Without prevarication, but with genuine curiosity, the engineer, the architect, in a word the designer, has to adopt the new manufacturing technologies, the most profound and modern know-how about materials.
Technical, scientific knowledge, as an intimate confidant and benign informer of the secrets of reality, not only serves to reduce costs, not only contributes to the reduction of working times.
If the designer reasons like this, he repeats the error of superficiality and pride to which I referred above.

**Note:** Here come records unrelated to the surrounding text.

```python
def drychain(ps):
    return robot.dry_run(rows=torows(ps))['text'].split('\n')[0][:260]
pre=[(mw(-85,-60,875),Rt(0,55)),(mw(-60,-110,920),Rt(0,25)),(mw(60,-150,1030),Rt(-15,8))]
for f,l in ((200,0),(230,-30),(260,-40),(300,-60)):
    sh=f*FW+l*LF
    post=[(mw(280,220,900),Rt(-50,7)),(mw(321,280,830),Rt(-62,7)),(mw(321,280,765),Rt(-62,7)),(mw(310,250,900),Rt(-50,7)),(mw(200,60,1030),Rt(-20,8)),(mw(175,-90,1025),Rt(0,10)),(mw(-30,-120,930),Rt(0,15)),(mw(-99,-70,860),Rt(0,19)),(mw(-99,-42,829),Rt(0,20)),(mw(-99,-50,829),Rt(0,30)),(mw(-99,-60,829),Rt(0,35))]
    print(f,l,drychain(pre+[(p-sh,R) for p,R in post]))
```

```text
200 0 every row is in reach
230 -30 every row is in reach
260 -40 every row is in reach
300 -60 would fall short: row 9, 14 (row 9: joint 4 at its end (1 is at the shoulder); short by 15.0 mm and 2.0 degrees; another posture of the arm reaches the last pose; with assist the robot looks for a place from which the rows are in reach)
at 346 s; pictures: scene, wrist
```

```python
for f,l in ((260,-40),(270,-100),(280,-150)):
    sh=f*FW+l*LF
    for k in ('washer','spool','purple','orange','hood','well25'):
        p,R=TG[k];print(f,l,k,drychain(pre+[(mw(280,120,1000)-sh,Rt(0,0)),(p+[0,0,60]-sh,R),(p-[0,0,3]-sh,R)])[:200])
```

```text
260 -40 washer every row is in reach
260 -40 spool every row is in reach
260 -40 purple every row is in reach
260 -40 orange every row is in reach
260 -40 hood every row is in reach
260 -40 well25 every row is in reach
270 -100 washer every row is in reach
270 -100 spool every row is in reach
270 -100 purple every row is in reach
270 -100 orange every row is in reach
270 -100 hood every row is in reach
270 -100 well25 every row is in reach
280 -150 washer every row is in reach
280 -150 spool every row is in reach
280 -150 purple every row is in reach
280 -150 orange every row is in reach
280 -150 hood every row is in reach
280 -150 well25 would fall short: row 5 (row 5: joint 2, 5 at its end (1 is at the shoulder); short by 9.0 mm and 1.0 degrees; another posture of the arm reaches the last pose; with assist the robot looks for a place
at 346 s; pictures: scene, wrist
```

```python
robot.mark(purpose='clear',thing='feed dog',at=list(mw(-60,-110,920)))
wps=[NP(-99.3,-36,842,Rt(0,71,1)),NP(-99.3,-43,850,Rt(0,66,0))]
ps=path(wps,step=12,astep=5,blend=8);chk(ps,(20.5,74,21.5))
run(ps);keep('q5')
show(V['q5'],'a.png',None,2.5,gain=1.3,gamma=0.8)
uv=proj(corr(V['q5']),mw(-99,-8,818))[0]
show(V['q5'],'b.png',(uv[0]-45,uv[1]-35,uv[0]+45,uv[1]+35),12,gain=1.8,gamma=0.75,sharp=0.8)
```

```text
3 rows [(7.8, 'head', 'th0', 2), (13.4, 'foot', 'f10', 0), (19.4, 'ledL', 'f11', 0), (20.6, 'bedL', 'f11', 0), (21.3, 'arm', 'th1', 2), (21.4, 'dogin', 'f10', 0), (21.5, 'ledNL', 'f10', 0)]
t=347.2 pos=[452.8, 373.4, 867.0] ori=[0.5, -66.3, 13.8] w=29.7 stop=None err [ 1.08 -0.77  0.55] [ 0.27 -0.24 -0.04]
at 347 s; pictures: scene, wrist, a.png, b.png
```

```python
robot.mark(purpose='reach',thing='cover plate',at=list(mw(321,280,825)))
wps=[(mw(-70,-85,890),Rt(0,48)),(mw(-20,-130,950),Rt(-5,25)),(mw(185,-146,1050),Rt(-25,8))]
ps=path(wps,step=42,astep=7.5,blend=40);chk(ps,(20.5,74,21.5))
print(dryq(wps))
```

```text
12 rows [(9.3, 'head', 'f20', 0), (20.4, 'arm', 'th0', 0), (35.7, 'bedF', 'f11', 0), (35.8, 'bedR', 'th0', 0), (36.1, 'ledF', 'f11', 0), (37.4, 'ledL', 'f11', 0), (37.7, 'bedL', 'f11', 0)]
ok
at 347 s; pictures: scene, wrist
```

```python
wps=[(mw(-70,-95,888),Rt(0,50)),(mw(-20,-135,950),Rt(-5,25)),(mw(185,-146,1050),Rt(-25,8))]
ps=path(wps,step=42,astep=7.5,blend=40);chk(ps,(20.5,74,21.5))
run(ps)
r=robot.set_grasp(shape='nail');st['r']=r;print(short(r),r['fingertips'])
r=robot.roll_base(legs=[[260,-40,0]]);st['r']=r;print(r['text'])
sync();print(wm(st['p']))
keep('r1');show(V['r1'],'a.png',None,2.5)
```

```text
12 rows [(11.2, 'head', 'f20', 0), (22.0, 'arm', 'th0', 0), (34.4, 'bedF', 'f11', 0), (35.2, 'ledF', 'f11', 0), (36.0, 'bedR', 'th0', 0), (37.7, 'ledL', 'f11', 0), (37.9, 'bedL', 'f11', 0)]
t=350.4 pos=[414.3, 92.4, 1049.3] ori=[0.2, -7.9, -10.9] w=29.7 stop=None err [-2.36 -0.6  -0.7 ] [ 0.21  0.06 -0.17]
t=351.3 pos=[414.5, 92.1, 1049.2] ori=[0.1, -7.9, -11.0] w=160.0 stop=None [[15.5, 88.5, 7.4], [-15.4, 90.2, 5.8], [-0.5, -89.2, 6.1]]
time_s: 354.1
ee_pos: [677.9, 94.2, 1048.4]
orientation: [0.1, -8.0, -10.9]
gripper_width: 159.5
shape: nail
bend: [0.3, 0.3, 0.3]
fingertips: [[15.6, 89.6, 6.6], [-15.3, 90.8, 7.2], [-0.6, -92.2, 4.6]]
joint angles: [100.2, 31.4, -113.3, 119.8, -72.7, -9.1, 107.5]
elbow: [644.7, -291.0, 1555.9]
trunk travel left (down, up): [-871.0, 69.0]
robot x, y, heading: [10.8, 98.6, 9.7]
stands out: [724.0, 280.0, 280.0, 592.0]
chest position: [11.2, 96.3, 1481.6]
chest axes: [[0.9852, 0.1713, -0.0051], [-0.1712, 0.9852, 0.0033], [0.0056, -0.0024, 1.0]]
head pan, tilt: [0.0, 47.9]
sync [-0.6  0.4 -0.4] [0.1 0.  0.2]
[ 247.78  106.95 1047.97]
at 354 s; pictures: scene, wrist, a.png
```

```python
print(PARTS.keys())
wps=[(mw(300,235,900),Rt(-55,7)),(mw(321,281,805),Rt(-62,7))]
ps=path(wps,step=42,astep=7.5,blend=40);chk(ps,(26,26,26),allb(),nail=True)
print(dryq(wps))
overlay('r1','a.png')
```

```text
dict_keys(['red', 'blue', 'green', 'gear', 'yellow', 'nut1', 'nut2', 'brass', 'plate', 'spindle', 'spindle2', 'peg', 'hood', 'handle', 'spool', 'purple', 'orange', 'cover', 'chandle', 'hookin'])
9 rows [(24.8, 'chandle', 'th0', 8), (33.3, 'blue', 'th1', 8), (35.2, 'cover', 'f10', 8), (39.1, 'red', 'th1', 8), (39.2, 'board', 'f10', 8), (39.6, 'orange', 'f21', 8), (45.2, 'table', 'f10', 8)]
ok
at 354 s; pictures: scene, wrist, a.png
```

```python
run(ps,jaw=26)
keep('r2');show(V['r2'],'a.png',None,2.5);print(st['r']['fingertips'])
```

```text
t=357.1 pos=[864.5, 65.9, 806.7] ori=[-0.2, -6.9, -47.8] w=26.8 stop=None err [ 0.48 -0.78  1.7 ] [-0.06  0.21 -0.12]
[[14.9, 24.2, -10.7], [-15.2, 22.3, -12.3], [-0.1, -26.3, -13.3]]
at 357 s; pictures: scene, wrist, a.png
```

A robot that surpasses the virtuosity of a sculptor has to provide inspiration for a new creative path.
It should not be greeted with skepticism by those who identify their limitations in the calculated repeatability of the act of cutting.
Is photography perhaps less powerful than painting?
Is the cinema perhaps less expressive than the theater?
Marble contains forms, marble is permeated with designs, it conceals firmly anchored in its crystalline structure of calcium carbonate ideas that need a new, rich, honest and curious approach on the part of designers.
Only in this way will they overflow with freshness, originality and a new and enduring poetry.
Perhaps Marc Newson, with his marble objects for the Gagosian Gallery?
Why not?
The genesis of exquisitely prismatic, extruded forms, the product of brilliant ideas formed in the “primordial soup” of three-dimensional CADs, finds in CNC milling the instrument that ensures the full respect of parallels and offsets in the surfaces.
And perhaps we can go even further...
Beyond sculpture, beyond the simple paring away of material, perhaps beyond the function of static expression of this exceptional stone.
When I look at marble I always seem to see it looking crafty, returning my curious and timorous gaze.
It seems to be saying:
"There are still a lot of ideas in here, a lot of projects, not just forms...
What are you waiting for? Get them out!"